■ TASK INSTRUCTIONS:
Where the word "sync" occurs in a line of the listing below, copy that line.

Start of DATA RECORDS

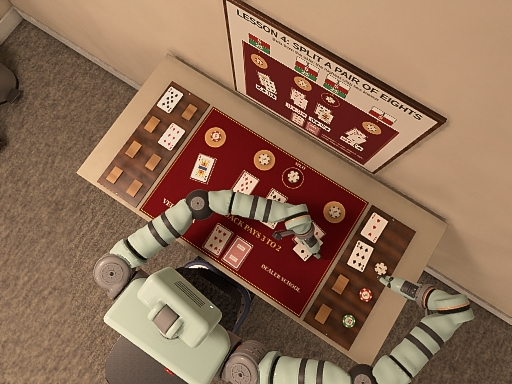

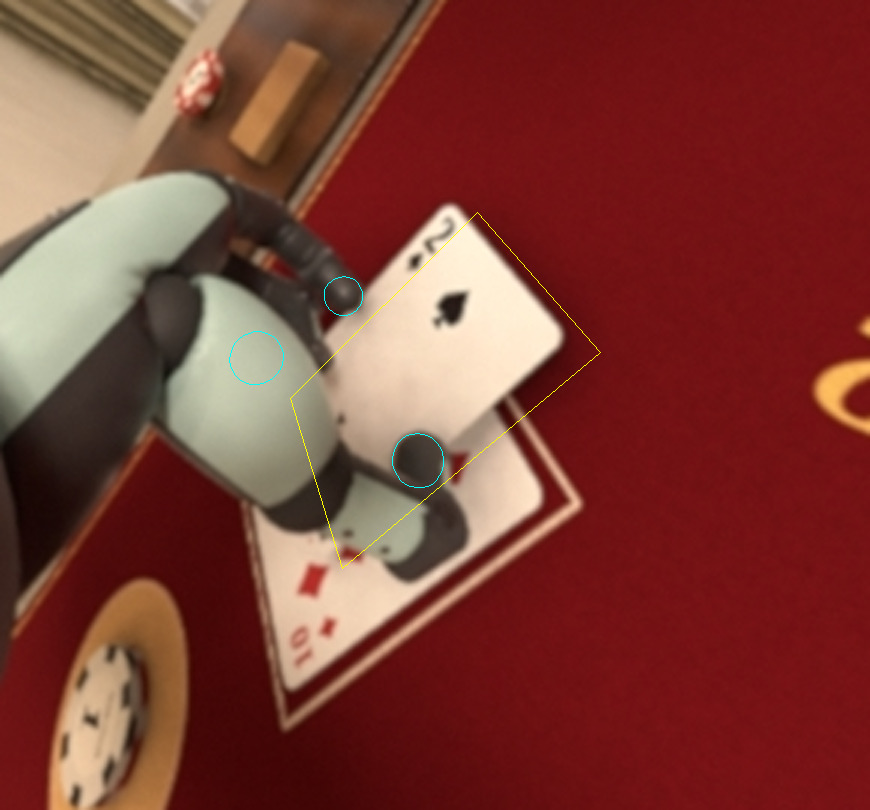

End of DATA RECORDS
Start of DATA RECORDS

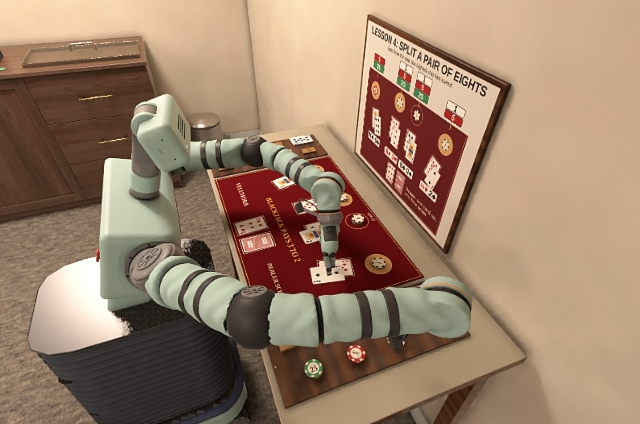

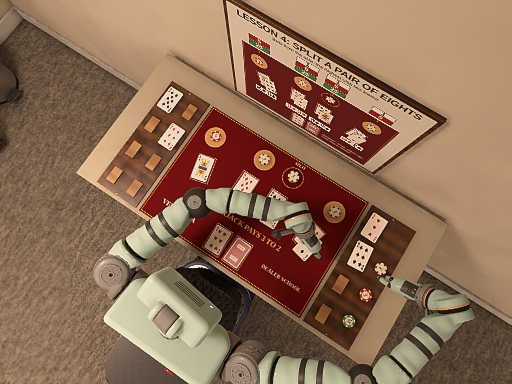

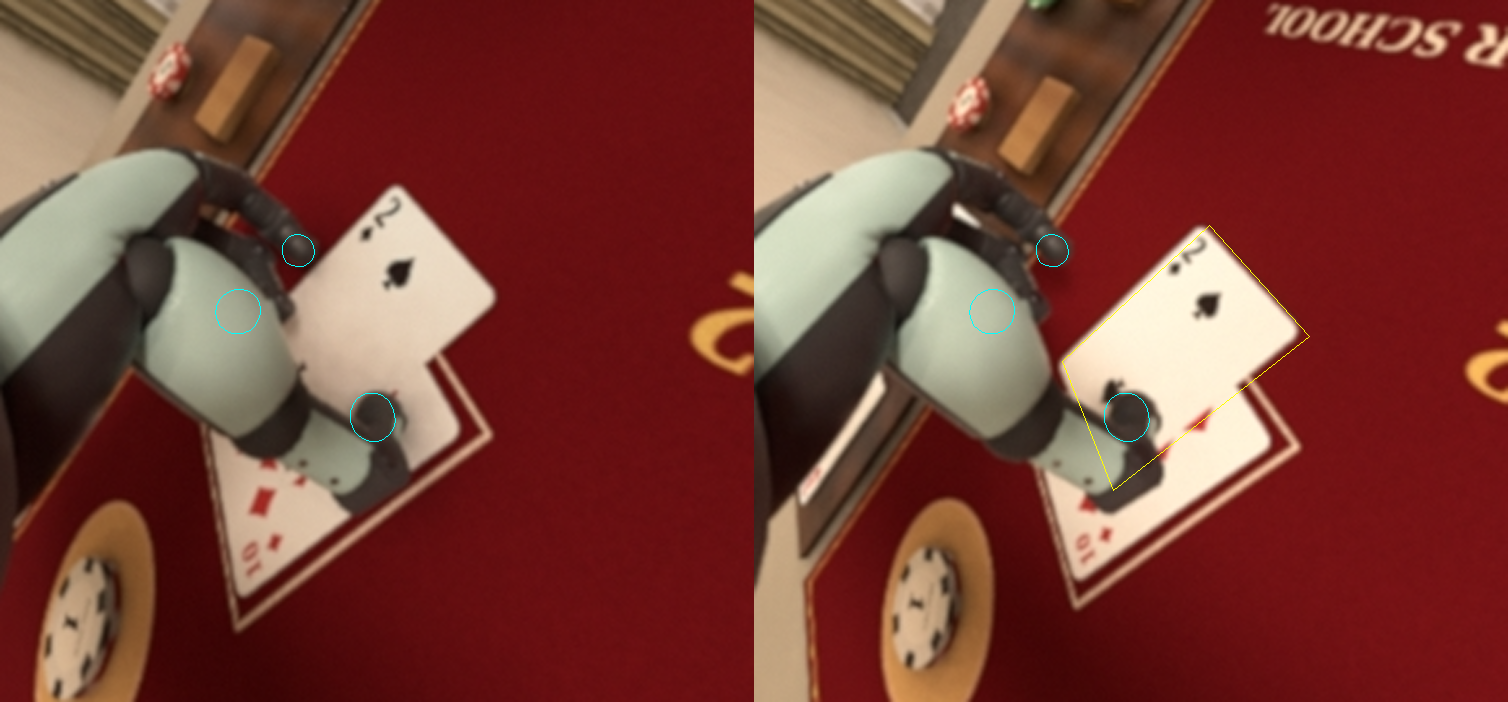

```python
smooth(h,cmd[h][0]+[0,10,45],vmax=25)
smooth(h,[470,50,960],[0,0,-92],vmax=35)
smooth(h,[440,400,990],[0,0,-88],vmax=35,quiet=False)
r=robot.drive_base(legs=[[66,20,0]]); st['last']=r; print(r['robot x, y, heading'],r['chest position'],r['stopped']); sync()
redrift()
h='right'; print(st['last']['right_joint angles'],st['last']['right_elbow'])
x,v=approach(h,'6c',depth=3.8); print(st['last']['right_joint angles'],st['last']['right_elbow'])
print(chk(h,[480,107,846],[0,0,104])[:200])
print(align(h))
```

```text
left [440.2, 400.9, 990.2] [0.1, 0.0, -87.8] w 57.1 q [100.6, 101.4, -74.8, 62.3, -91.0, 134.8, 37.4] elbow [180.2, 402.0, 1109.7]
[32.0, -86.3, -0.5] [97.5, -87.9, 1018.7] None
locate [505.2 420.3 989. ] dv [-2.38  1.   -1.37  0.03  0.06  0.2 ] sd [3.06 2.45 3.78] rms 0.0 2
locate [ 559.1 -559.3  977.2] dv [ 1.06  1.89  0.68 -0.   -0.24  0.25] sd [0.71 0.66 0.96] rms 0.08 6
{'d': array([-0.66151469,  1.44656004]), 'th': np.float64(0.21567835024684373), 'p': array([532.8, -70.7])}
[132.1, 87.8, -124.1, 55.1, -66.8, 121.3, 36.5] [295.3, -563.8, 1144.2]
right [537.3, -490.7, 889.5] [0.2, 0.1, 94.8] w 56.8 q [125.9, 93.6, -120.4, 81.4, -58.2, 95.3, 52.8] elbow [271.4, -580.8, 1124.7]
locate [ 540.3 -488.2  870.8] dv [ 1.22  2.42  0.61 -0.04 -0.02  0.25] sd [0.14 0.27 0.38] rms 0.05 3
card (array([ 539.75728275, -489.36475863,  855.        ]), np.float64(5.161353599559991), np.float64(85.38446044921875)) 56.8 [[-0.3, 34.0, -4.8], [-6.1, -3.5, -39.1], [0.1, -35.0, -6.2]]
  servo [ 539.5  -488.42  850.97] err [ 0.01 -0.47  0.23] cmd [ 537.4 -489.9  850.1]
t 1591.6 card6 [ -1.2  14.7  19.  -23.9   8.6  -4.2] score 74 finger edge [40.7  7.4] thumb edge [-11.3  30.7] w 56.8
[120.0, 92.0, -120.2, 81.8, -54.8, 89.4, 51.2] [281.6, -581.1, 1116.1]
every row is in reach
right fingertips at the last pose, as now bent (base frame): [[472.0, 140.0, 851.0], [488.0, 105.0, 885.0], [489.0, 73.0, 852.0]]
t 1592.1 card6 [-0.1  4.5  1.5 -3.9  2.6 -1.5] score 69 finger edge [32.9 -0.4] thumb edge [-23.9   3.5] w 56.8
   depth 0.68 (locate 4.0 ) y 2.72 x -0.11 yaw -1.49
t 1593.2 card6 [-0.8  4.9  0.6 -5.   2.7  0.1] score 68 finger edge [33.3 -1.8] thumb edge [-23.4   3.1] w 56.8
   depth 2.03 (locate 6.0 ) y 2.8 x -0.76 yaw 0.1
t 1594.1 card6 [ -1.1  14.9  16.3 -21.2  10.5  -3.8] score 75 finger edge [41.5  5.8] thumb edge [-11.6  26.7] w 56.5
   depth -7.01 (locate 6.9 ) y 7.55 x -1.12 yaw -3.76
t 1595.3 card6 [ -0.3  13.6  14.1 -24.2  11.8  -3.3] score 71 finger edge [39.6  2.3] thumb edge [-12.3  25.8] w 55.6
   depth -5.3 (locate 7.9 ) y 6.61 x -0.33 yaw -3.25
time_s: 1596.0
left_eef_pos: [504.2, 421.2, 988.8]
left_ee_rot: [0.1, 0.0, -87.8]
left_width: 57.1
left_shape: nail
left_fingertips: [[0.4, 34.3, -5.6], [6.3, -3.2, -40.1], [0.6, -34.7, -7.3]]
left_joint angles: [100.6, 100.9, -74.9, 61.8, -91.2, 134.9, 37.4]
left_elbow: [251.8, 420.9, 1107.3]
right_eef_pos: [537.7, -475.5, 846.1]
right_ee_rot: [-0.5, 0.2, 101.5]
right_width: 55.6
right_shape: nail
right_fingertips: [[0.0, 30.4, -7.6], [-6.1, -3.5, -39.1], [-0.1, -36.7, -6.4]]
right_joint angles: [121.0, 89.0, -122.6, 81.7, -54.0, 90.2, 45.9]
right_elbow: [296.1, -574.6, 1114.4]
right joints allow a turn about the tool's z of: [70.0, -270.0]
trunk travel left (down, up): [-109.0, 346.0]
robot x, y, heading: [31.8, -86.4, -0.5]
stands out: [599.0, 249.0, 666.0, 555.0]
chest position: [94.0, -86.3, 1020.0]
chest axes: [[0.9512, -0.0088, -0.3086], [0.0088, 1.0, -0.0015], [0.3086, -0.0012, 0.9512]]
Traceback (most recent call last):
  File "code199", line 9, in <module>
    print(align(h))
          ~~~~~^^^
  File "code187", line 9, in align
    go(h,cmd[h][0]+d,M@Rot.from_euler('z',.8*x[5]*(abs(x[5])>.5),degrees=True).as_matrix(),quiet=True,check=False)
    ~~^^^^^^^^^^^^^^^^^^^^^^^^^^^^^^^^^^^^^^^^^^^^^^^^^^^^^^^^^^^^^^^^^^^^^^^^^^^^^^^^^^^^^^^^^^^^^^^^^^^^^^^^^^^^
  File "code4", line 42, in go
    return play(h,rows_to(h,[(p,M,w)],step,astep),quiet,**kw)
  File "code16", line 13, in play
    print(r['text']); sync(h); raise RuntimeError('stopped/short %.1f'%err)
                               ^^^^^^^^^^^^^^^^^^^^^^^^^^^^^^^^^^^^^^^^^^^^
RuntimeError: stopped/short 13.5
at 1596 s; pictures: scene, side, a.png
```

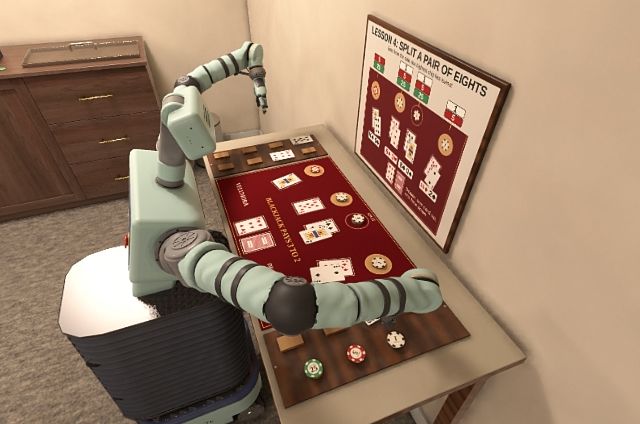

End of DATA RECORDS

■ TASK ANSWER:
r=robot.drive_base(legs=[[66,20,0]]); st['last']=r; print(r['robot x, y, heading'],r['chest position'],r['stopped']); sync()
    print(r['text']); sync(h); raise RuntimeError('stopped/short %.1f'%err)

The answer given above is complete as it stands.